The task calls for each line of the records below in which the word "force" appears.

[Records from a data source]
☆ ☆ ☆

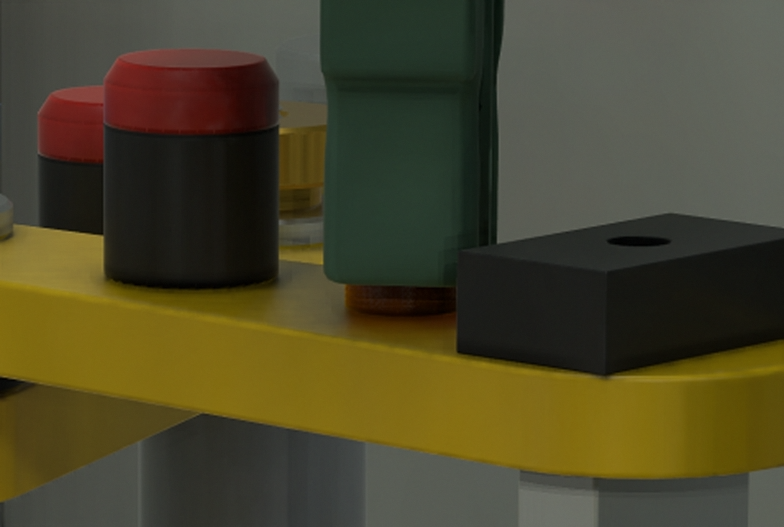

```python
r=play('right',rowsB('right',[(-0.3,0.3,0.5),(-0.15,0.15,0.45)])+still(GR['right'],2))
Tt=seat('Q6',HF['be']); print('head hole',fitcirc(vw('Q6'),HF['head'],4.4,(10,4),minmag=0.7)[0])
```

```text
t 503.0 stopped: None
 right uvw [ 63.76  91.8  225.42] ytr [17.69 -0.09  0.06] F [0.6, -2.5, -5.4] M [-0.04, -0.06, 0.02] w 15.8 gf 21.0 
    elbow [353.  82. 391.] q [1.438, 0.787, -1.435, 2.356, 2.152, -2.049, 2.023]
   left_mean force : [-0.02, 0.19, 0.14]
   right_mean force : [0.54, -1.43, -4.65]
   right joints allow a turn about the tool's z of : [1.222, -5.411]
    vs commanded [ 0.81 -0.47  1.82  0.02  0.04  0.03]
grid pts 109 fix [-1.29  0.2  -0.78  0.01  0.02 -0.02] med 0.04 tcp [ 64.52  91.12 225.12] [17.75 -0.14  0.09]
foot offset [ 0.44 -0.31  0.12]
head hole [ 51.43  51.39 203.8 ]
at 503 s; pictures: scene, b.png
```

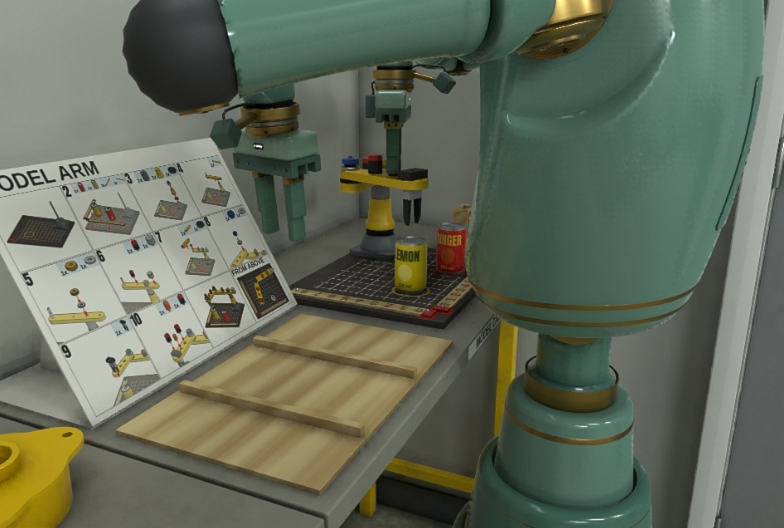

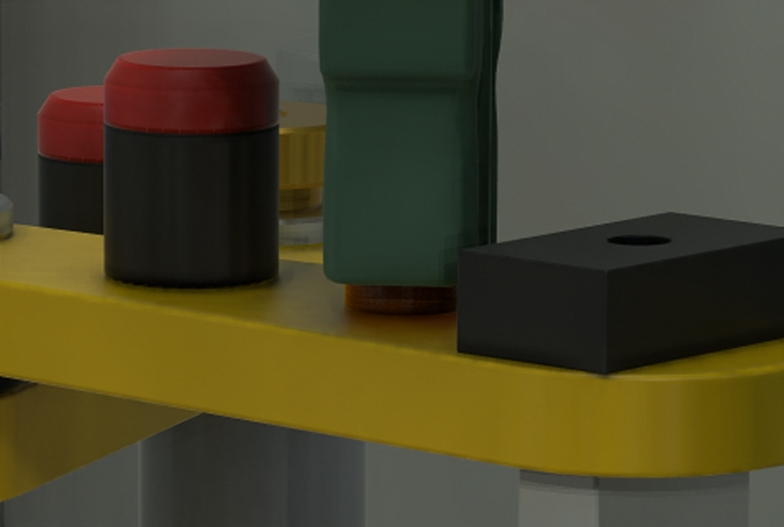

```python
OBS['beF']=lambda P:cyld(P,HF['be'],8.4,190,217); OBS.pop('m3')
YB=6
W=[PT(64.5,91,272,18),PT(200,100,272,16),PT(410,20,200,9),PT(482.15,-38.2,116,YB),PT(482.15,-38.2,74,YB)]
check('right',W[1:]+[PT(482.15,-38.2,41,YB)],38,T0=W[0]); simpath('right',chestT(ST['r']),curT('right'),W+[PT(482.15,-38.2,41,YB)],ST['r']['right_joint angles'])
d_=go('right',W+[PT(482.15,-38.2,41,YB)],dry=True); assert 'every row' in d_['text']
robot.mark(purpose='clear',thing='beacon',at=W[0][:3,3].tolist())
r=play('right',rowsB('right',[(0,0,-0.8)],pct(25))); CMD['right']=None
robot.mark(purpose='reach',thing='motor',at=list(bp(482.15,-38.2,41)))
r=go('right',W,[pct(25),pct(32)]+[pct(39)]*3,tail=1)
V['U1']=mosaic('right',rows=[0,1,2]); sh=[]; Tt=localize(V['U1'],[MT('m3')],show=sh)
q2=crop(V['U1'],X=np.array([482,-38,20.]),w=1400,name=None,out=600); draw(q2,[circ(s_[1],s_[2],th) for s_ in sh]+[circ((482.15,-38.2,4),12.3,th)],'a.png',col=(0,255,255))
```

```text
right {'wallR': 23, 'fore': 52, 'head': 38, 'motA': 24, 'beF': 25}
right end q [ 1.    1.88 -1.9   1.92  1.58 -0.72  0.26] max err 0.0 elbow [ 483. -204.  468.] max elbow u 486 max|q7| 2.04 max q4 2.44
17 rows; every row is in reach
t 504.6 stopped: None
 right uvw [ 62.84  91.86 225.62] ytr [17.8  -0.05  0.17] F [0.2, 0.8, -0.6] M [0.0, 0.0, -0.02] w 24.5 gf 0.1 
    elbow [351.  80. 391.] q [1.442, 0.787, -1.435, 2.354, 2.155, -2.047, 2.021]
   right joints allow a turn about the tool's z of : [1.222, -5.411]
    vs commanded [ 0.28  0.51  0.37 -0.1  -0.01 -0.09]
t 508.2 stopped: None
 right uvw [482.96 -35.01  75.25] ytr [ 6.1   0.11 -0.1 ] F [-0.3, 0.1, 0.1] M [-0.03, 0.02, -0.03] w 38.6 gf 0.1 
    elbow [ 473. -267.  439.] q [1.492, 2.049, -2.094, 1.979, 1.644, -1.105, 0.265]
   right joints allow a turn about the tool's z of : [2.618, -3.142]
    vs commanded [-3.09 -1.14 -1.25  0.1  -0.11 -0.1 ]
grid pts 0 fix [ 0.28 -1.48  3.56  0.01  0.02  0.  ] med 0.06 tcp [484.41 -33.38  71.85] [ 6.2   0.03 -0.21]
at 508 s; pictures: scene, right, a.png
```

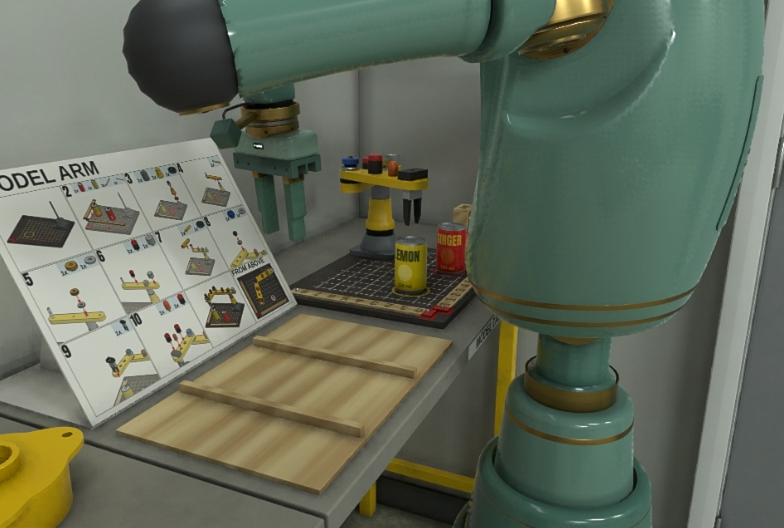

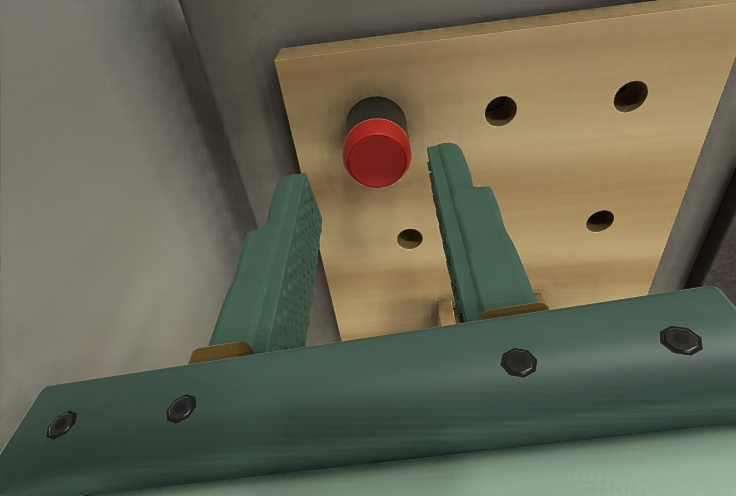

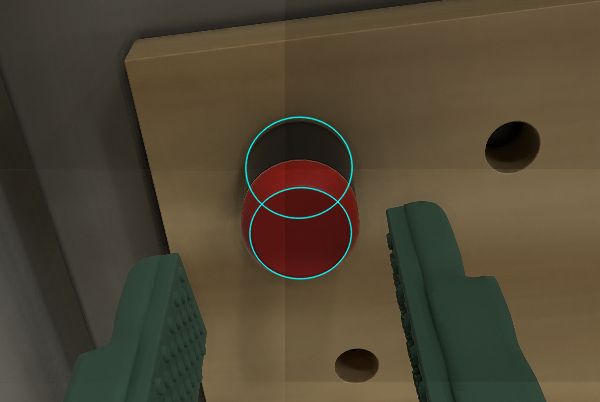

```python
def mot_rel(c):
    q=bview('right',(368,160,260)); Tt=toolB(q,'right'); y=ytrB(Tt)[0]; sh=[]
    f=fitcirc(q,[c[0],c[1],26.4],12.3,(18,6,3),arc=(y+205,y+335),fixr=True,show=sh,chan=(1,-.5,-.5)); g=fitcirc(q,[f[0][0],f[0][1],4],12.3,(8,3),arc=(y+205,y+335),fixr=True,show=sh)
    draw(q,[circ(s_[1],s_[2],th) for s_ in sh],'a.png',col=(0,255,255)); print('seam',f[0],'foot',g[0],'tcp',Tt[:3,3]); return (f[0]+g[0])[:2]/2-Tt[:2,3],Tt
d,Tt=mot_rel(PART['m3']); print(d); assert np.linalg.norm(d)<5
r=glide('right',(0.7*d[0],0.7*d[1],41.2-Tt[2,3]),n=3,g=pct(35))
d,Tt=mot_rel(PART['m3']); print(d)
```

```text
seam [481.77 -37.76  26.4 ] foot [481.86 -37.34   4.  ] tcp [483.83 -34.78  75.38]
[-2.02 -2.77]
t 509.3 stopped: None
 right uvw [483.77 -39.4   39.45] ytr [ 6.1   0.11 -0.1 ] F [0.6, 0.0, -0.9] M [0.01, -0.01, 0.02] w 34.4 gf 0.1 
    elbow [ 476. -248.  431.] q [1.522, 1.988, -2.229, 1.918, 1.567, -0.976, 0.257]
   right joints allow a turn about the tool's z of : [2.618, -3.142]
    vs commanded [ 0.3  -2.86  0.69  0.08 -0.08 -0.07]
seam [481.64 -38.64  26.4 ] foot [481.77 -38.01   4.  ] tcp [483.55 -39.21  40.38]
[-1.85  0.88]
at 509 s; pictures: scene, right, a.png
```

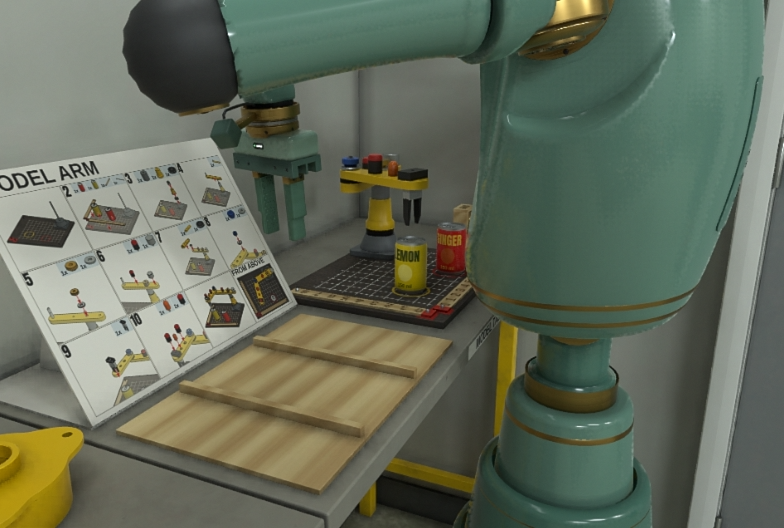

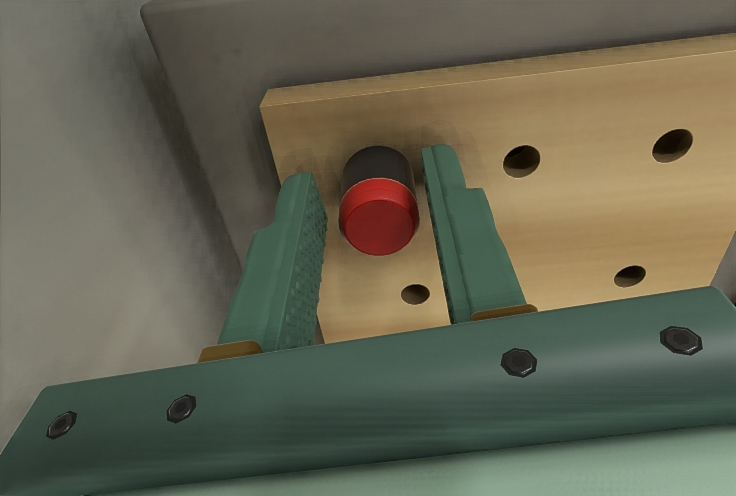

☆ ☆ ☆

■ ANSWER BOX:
   left_mean force : [-0.02, 0.19, 0.14]
   right_mean force : [0.54, -1.43, -4.65]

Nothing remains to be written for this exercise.